This year, in honor of International Homeless Animals Day, we thought we’d share a few simple ways you can join the movement to help. 

How You Can Help Prevent Pet Overpopulation

If we can control the pet population we can reduce the number of homeless animals and, therefore, the number of pets in shelters. Of course, this is an international issue, but we can begin the work close to home.

Read on to learn how you can help!  

Spay and Neuter your Pets

One of the most effective ways to reduce the number of homeless animals is by spaying and neutering our pets. 

Cats and dogs can quickly reproduce, leading to large numbers of puppies and kittens that pet owners may be unable to care for. Inevitably, these pets can wind up on the streets and in shelters. 

Foster a Shelter Pet

Fostering a shelter pet has all kinds of benefits, including reducing the number of pets in shelters. If you can give a temporary home to a shelter pet, the shelter can use that space to house another animal, thus increasing their capacity while avoiding overcrowding.

Additionally, pets who live in foster homes may be more appealing to potential adopters.

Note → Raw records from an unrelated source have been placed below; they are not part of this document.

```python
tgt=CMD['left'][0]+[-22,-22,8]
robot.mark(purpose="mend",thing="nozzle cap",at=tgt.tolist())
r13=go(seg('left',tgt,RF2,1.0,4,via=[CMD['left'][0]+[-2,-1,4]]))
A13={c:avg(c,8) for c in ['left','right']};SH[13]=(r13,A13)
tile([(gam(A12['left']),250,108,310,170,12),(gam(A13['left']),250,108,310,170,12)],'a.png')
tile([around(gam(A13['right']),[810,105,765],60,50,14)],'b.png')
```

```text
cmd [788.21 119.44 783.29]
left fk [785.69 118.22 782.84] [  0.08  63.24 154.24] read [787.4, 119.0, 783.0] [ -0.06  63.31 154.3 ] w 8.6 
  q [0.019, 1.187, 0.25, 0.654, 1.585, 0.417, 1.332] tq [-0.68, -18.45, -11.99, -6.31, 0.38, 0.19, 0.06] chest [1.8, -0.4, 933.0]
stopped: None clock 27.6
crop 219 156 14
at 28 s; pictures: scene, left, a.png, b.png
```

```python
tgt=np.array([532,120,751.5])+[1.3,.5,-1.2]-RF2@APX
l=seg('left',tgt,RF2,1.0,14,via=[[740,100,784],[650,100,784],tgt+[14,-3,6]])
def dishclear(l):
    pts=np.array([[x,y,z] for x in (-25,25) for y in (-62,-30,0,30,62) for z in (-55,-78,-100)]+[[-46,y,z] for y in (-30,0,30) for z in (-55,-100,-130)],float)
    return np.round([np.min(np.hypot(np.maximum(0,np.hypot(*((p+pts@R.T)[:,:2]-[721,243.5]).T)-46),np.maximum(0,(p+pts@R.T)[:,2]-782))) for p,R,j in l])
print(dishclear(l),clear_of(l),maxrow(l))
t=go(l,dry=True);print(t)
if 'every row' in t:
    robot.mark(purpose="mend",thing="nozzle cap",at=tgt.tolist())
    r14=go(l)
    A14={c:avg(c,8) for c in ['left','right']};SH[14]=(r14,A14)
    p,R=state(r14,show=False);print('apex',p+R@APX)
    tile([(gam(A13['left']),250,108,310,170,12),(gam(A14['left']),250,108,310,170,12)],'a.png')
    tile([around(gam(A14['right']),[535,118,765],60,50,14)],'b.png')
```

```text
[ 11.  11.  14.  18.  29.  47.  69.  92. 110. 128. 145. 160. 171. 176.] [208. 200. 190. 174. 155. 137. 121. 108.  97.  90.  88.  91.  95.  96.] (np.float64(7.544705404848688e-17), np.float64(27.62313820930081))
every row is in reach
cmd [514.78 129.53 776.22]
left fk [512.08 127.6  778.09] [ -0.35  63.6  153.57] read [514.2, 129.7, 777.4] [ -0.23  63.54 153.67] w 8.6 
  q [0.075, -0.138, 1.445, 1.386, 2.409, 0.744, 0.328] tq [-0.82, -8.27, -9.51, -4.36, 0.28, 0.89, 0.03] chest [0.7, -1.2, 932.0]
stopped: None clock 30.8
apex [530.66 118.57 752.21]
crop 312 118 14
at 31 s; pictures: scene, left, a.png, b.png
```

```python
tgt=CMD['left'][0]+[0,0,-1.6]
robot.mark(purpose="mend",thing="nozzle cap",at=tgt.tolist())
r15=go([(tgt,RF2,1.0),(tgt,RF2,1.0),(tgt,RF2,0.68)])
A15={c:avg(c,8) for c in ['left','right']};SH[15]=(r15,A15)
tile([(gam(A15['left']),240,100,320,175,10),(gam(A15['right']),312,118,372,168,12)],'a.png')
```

This is because the foster parent can offer valuable insights into the pet’s personality and help them adjust to life in a home. 

Pets in foster homes may be less stressed than pets in shelters because they have a more calm environment, as well as room to move around. As a result, prospective adopters can get a better idea of how the pet will fit into their own home, which helps them choose the right pet for their family.

Microchip your Pets

Do not under-estimate the power of microchipping your pets! 

If your pet happens to end up in a shelter, a microchip will make it easy for shelter staff to determine where he lives and how to get in touch with you. 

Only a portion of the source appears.